- Esmatabad Location within Iran
- Coordinates: 36°00′50″N 59°04′27″E﻿ / ﻿36.01389°N 59.07417°E
- Country: Iran
- Province: Razavi Khorasan
- County: Zeberkhan
- District: Eshaqabad
- Rural District: Heshmatiyeh

Population (2016)
- • Total: 502
- Time zone: UTC+3:30 (IRST)

= Esmatabad, Razavi Khorasan =

Village in Razavi Khorasan province, Iran

Esmatabad (عصمتاباد) (Note: Also romanized as ‘Eşmatābād) is a village in Heshmatiyeh Rural District of Eshaqabad District in Zeberkhan County, Razavi Khorasan province, Iran.

==Demographics==
===Population===
At the time of the 2006 National Census, the village's population was 587 in 141 households, when it was in Eshaqabad Rural District of the former Zeberkhan District in Nishapur County.

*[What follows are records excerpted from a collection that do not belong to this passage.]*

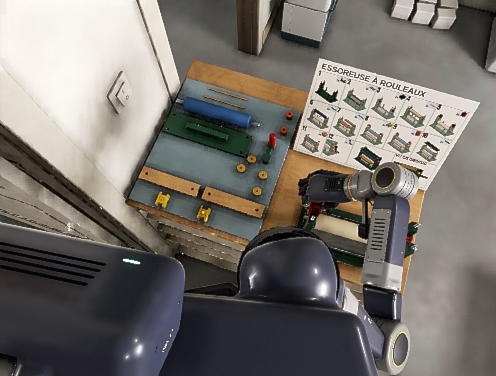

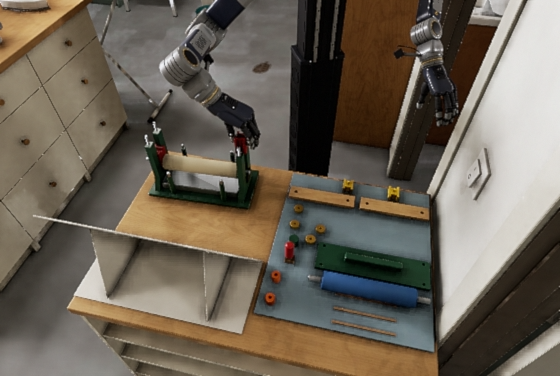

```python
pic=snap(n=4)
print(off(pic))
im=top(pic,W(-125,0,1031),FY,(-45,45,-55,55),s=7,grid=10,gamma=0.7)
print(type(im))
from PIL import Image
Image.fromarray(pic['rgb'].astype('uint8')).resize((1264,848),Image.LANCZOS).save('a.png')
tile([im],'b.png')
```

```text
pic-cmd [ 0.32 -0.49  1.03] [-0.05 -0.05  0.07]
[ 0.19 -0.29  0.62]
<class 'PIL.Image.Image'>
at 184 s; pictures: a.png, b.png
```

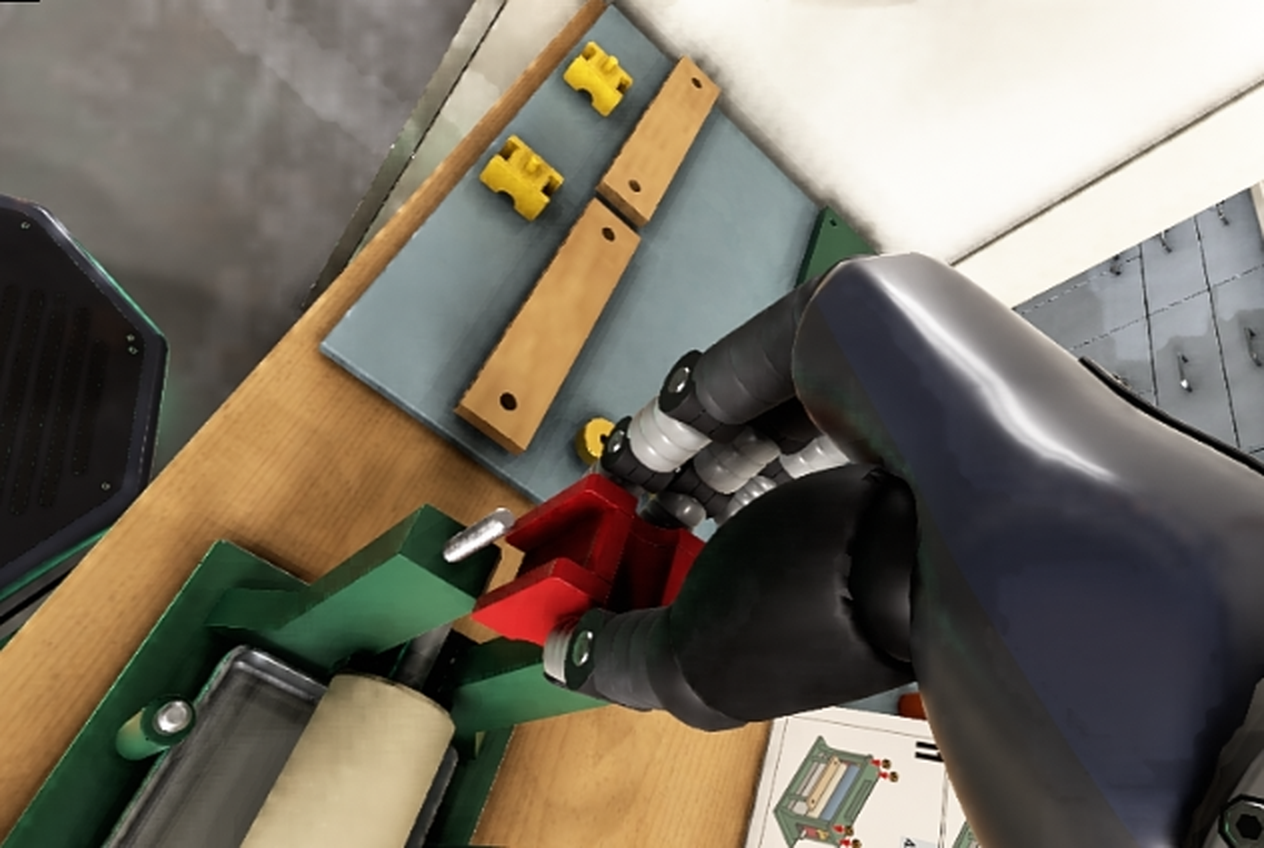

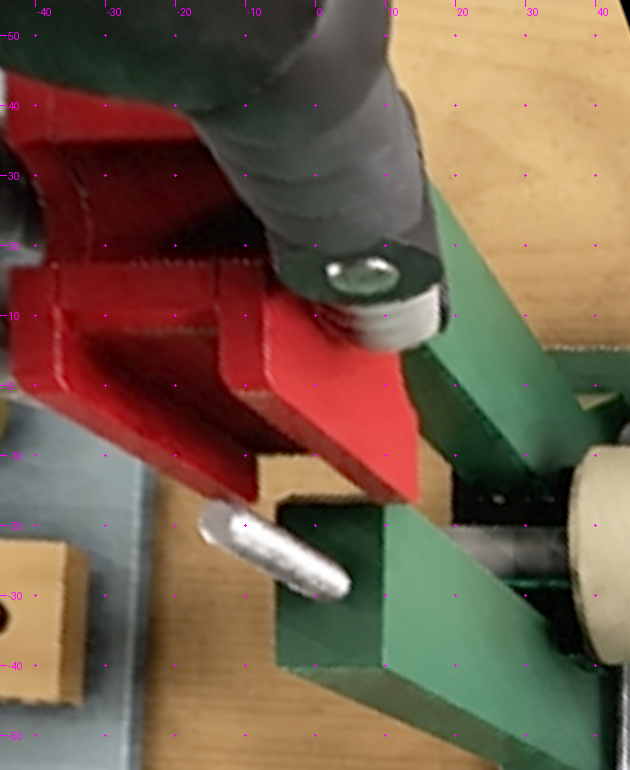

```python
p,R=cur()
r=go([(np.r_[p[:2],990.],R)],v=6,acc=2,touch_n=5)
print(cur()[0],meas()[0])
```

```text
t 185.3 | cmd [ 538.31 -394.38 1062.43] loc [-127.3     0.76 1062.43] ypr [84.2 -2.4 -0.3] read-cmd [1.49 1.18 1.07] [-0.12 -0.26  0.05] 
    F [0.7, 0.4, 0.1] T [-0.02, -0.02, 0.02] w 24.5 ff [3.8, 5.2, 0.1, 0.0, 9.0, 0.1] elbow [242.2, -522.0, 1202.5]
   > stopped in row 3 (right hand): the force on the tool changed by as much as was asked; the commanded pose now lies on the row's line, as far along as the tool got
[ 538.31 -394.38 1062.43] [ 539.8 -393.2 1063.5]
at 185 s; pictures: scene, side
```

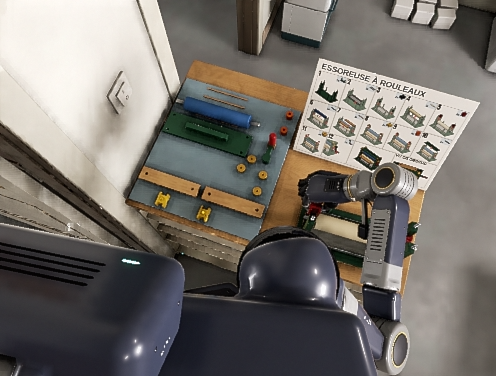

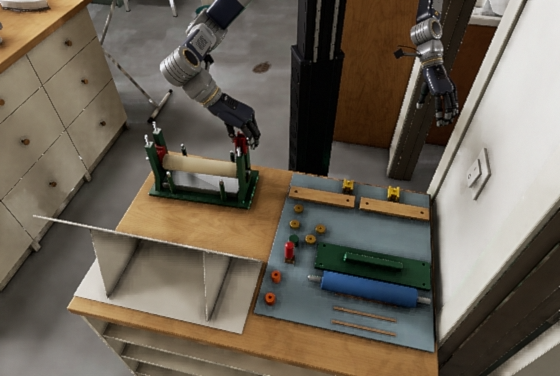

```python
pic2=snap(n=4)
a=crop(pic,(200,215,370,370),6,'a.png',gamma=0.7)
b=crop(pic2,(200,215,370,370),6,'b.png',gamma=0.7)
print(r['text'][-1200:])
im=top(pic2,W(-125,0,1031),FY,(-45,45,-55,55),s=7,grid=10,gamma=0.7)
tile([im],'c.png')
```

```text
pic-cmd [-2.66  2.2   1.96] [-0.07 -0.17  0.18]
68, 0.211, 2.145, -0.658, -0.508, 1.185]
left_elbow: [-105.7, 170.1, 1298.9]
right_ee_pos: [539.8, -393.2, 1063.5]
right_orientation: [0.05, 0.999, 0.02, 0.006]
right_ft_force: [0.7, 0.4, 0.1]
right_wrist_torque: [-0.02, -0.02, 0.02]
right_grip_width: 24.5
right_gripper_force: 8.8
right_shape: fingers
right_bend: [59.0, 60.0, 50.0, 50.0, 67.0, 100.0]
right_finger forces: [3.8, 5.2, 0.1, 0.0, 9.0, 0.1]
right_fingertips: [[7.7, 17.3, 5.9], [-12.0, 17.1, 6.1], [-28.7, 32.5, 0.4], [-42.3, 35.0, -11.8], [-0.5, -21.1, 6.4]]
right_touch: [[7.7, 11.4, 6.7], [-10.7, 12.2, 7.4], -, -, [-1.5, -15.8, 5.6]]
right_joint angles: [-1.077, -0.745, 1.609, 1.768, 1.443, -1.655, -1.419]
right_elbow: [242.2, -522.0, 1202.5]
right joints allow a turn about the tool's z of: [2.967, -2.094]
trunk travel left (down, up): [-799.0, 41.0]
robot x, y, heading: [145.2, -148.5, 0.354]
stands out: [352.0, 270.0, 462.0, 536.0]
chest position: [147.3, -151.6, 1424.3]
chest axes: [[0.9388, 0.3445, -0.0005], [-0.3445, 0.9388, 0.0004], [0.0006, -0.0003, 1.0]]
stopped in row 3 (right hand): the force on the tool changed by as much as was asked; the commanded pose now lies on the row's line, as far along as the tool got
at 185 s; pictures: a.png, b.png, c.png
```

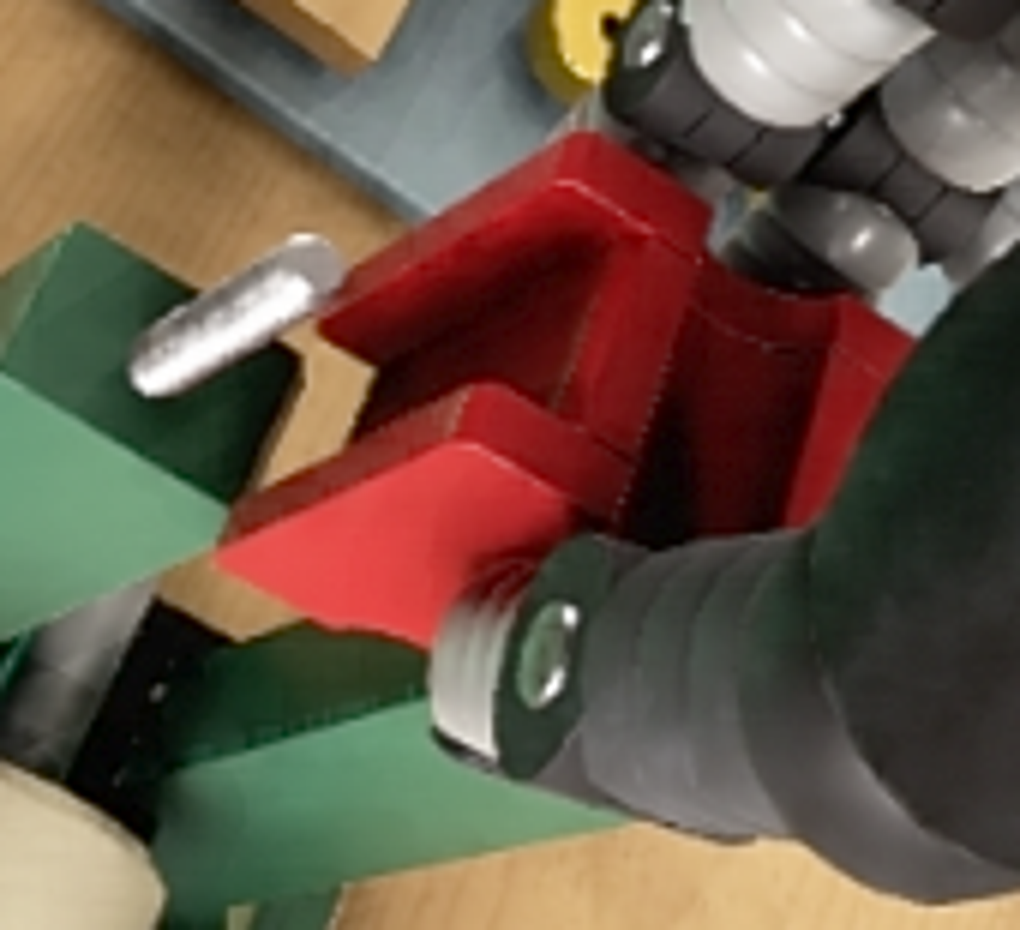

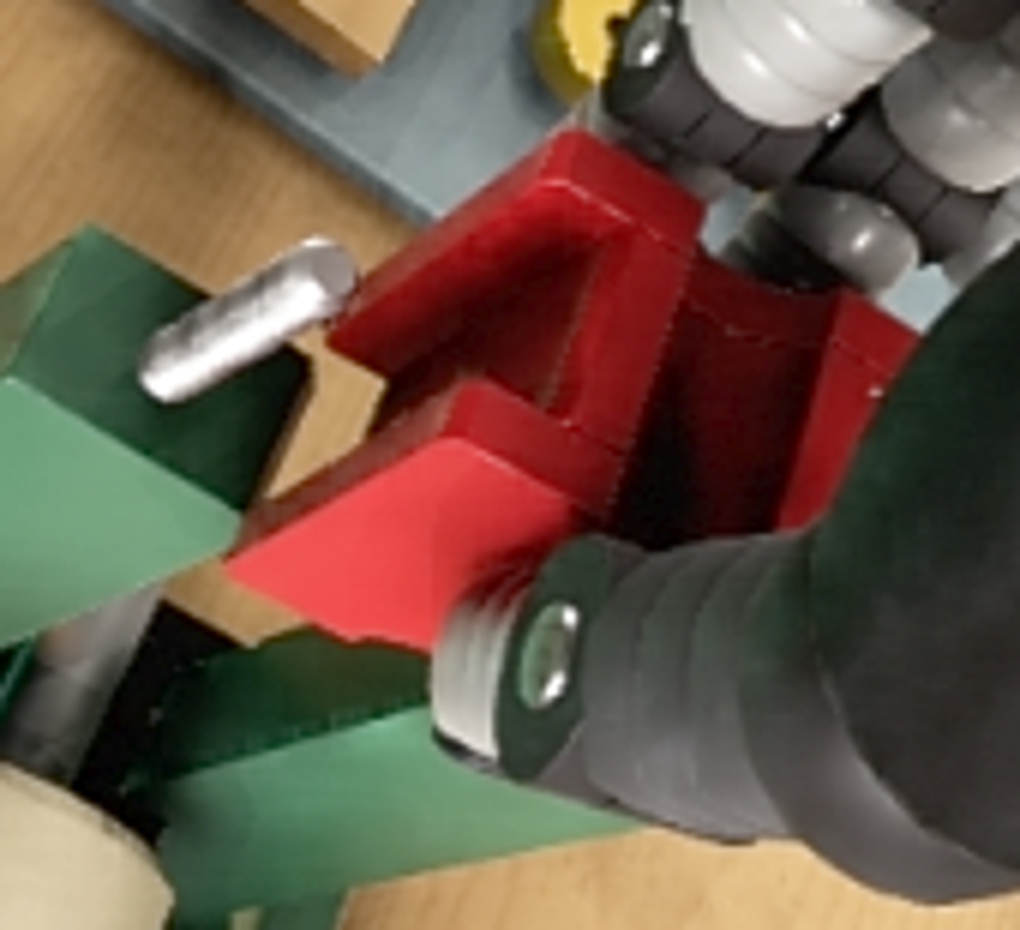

The following census in 2011 counted 595 people in 184 households. The 2016 census measured the population of the village as 502 people in 152 households.

In 2020, the district was separated from the county in the establishment of Zeberkhan County. The rural district was transferred to the new Eshaqabad District, and Esmatabad was transferred to Heshmatiyeh Rural District created in the same district.